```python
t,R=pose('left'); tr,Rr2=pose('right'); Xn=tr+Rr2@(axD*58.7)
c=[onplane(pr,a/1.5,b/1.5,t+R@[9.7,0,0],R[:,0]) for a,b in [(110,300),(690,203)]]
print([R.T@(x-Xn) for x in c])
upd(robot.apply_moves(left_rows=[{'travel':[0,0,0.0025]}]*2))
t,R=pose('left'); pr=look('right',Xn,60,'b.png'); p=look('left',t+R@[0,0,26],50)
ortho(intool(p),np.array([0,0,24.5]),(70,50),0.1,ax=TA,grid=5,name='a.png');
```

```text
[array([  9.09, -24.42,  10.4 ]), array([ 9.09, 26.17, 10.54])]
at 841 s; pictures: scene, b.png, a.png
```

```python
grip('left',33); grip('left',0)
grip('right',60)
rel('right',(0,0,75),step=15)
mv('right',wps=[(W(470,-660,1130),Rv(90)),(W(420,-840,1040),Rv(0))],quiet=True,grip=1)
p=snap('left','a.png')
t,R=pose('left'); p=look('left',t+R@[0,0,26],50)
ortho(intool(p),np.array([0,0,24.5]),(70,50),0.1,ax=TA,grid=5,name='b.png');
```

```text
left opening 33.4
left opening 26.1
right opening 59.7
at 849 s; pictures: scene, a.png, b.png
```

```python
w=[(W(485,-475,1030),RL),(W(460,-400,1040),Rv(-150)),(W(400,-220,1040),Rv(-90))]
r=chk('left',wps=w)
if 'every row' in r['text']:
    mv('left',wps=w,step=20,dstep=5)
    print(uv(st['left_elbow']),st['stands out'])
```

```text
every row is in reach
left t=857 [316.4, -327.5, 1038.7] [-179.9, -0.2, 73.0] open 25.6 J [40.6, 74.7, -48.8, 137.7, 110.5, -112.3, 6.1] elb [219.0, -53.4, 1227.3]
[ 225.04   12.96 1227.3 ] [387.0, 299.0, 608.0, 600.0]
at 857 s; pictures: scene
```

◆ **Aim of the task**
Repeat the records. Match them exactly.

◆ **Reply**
```python
t,R=pose('left'); tr,Rr2=pose('right'); Xn=tr+Rr2@(axD*58.7)
c=[onplane(pr,a/1.5,b/1.5,t+R@[9.7,0,0],R[:,0]) for a,b in [(110,300),(690,203)]]
print([R.T@(x-Xn) for x in c])
upd(robot.apply_moves(left_rows=[{'travel':[0,0,0.0025]}]*2))
t,R=pose('left'); pr=look('right',Xn,60,'b.png'); p=look('left',t+R@[0,0,26],50)
ortho(intool(p),np.array([0,0,24.5]),(70,50),0.1,ax=TA,grid=5,name='a.png');
```

```text
[array([  9.09, -24.42,  10.4 ]), array([ 9.09, 26.17, 10.54])]
at 841 s; pictures: scene, b.png, a.png
```

```python
grip('left',33); grip('left',0)
grip('right',60)
rel('right',(0,0,75),step=15)
mv('right',wps=[(W(470,-660,1130),Rv(90)),(W(420,-840,1040),Rv(0))],quiet=True,grip=1)
p=snap('left','a.png')
t,R=pose('left'); p=look('left',t+R@[0,0,26],50)
ortho(intool(p),np.array([0,0,24.5]),(70,50),0.1,ax=TA,grid=5,name='b.png');
```

```text
left opening 33.4
left opening 26.1
right opening 59.7
at 849 s; pictures: scene, a.png, b.png
```

```python
w=[(W(485,-475,1030),RL),(W(460,-400,1040),Rv(-150)),(W(400,-220,1040),Rv(-90))]
r=chk('left',wps=w)
if 'every row' in r['text']:
    mv('left',wps=w,step=20,dstep=5)
    print(uv(st['left_elbow']),st['stands out'])
```

```text
every row is in reach
left t=857 [316.4, -327.5, 1038.7] [-179.9, -0.2, 73.0] open 25.6 J [40.6, 74.7, -48.8, 137.7, 110.5, -112.3, 6.1] elb [219.0, -53.4, 1227.3]
[ 225.04   12.96 1227.3 ] [387.0, 299.0, 608.0, 600.0]
at 857 s; pictures: scene
```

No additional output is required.